Gebna

Complex Defaults

Written by Bahaa Zidan

There’s elegance in simplicity. To be clever is to be able to achieve something with the least amount of complexity possible. As programmers we know that a pillar of our craft is to come up with the simplest solutions. Despite knowing that, we often allow ourselves to stray away from simplicity and into the depths of over engineering. Or as I like to call it, premature engineering.

Don’t get me wrong, I’ve always found that doing things the complicated way usually led me to simpler solutions. But that doesn’t work in every context. No one will wrong you if you rewrite the entire codebase of your side-project in Rust. But if you’re in a professional setting, the first solution you come up with is often the one that sticks. Simply because there’s not enough time.

There lies the importance of defaults. You see, adding complexity is a lot easier than removing it after the fact. A few examples come to mind:

Microservices

The microservices architecture is a tradeoff. No, it’s technical debt. From an engineering perspective, there’s no upside. Many people repeat the myth that it makes it easier to scale your compute. In reality, it’ll only make it more complicated. Everything becomes a distributed system and you spend so much time just trying to solve the technical problems you introduced when you decided to split your monolith into smaller services that talk with each other.

Microservices is a technical solution to an organizational problem. When engineering teams get so big to the point where collaborating on the same monolith becomes brittle and error prone. That’s it. It’s technical debt that BIG engineering teams sometimes have to make in order to get by. It’s not a “best practice”. It shouldn’t be your default. Always start with a monolith.

Serverless

When people talk about serverless, they usually refer to ephemeral computing. The idea is to dynamically allocate and release computing resources based on demand. Instead of having a server running at all times, AWS will let you use their servers to run a function and they’ll charge you based on how many times you’ve run it. Sounds good right ? Well, not quite.

Aside from the popular flaws like memory limitations, restrictive cpu time, the dreaded cold starts and more, it’s when you try to develop something using these platforms that the real tradeoffs start to appear:

You should never start on these proprietary platforms.

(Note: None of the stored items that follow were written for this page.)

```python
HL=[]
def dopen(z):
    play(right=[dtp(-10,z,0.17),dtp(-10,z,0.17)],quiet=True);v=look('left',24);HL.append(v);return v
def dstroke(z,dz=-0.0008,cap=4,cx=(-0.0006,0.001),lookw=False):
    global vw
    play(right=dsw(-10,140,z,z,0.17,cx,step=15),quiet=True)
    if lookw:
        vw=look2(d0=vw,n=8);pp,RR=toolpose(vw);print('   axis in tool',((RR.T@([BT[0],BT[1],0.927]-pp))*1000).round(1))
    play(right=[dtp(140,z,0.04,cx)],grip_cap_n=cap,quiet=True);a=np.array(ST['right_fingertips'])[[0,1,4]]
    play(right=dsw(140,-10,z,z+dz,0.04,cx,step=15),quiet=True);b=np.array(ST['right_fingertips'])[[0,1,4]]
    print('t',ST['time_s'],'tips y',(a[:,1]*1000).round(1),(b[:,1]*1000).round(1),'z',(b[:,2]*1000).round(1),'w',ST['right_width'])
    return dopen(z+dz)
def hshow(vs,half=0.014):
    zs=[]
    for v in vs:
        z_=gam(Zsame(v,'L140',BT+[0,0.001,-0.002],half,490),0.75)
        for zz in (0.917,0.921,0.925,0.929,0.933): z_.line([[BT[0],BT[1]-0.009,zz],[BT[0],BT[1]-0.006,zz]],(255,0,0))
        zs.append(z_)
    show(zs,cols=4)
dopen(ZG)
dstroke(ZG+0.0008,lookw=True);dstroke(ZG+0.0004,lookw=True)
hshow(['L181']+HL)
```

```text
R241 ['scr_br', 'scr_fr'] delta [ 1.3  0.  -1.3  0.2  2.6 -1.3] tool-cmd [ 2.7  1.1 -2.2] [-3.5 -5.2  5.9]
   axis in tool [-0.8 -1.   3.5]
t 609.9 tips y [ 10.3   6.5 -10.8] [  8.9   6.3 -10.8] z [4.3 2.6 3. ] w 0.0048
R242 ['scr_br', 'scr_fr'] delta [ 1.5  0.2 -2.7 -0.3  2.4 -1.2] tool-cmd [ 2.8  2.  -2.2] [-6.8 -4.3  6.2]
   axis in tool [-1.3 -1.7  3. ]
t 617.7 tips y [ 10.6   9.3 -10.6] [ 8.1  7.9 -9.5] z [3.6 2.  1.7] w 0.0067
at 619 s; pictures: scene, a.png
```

Start with a simple linux box.

The Edge™

Your service doesn’t need to run at the closest possible point to your user. The people selling these “edge compute” platforms claim it’s better for performance. In practice, it’s almost always worse. Because while they do allow you to run your code on the edge. They forget to mention that your database is almost always going to be in one place. And that the roundtrip between the edge™ and your database server is a lot longer than if your code was running on the same machine your database is running on.

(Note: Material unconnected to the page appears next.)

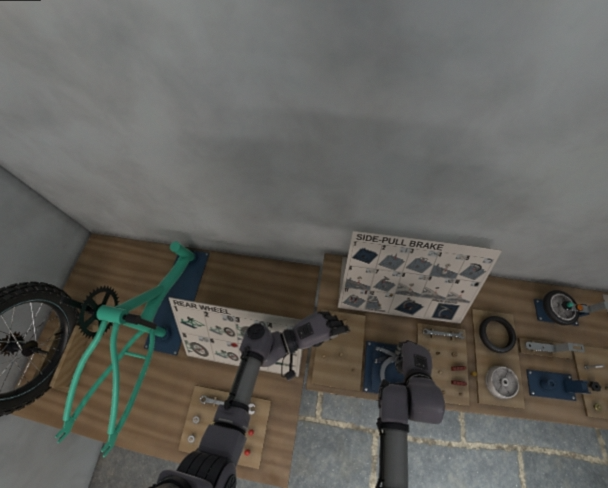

Edge database solutions exist. But they’re not ready yet. Some of these edge dbs (PlanetScale for example) are even pivoting away from the idea of the edge and becoming normal managed database cloud products.

Another big asterisk is that all of these edge platforms don’t run Node.js. They have to run a much smaller runtime like workerd. This results in an abysmal software compatibility story.

Using Multiple Languages

Using more than one programming language in your project might be necessary in some contexts. It never makes sense to start your project with multiple languages. It complicates development, tooling, infrastructure, and hiring. Not just that, it results in artificial silos within the team. These silos only came about because of the technical separation not because it makes sense product wise.

Conclusion

None of the approaches I mentioned is inherently wrong. But it is in fact wrong to pick these things up without realizing the tradeoff you’re making or the technical debt you’re committing to. That is to say Keep it simple for as long as you can.